2020年11月10日火曜日

会話の冗長度

冗長度という言葉があります。そして 冗長度は会話の中にもあります。

正しくは冗長性(冗長量)と言います。情報理論における用語で、あるメッセージを転送するのに使われているビット数から、その情報の必須部分のビット数を引いた値です。
おおまかに言えば、あるメッセージを転送する際に無駄に使われている部分の量を指す。
とウィキペデアでは説明されています。


社会がコロナ感染防止のため日々の生活が変わりました。密閉、密集、密接の3密を守り、ソーシャルディスタンス、マスク、手洗いが必須となりました。
仕事においても ほとんどの会議、打ち合わせがリモートになりました。ウェブ会議のツールは、相手の顔やしぐさなどが見えるとても有効なツールです。
しかし ウェブ会議ならではの、さまざまな困りごとも出てきました。中でも気になるのは、その会議で交わされる会話には、無駄話や横道が少ないことです。会議なんだから必要なことだけでいいでしょう。と言われそうですが、対面の会議では誰かが話をしていて同調すると「ああ!その手があったか」とか「そう そうですよねー」などの相槌を打ったり、逆に「そりゃないでしょ…」などの言葉が入ったり、そこから話が逸れて時には話の横道の方が盛り上がることさえあります。

ところがウェブ会議の場合アプリケーションや設定にもよりますが、画面には話している人が大きくメインに映りますので、相槌や無駄口を挟むと話をさえぎるばかりでなく時には画面をさえぎることもあり、対面会話のように気軽に挟み込むのは憚かられます。
つまり 会話に相槌や横道のような息抜きなどの無駄がないのです。


この相槌や無駄話しは「会話における冗長度」と言ってもいいでしょう。会話に何パーセントの冗長度があるかによって、内容への理解や会話後の印象が大きく違ってくると言われています。
ベテランのアナウンサーや 慣れた司会者がインタビューをしている時の会話は、内容にかかわらず的確な相槌やたとえを入れたりして聞きやすく、主題もすんなりと耳に入ってきます。これに対して 慣れていない解説者や研究者だと本論のみが多く、疲れてしまいます。
これは会話に冗長度が的確にあるか、ほとんどないかによるのです。

車や自転車転のハンドルにも”遊び”と言われる可動域の範囲が設定されています。
いきなりハンドルが、あまり敏感に反応すると危ないのでしょう。これも運転における冗長度と言えるかもしれません。


コミュニケーションには、この冗長度がとても大事なのです。
ウェブ会議では会話の冗長度が、とても低いと言われています。そのためか 会話が硬く、弾まない気がします。
対面の場だと相手の顔の表情や、装飾品だったり持ち物などにも話題が飛んだりして雑談が始まり、楽しい気分や時には興味深いことなどに話が発展することさえあります。
会話の持つコミュニケーション力は、このような「会話の冗長度」とも言える部分にかかっています。

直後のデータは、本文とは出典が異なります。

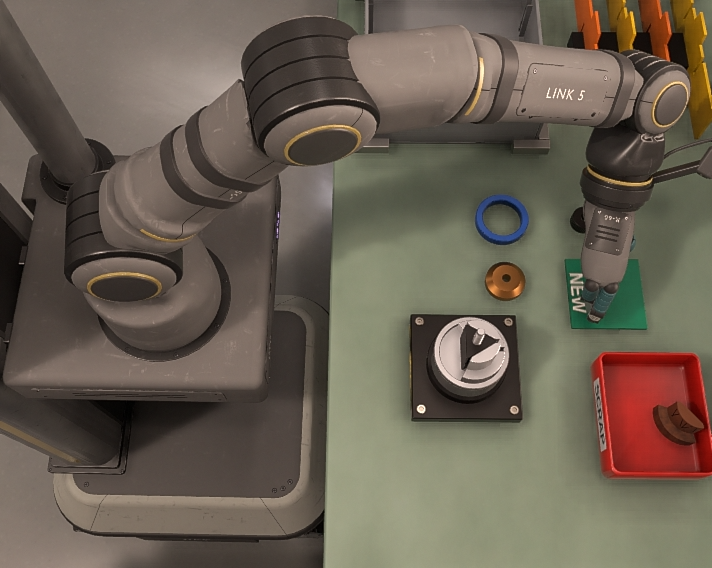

Web会議は、感染症防止としてや遠隔地からのリモートワークが可能になるなど仕事でも私生活でも欠かせないツールです。そして 社会の状況がどのような事態になっても、人と人とのコミュニケーションの必要性はさらに増すとでしょう。
どのようなツール上でも、冗長度の高い豊かなコミュニケーションを作り上げていく方法やルールが、いろいろ出来てくることを願っています。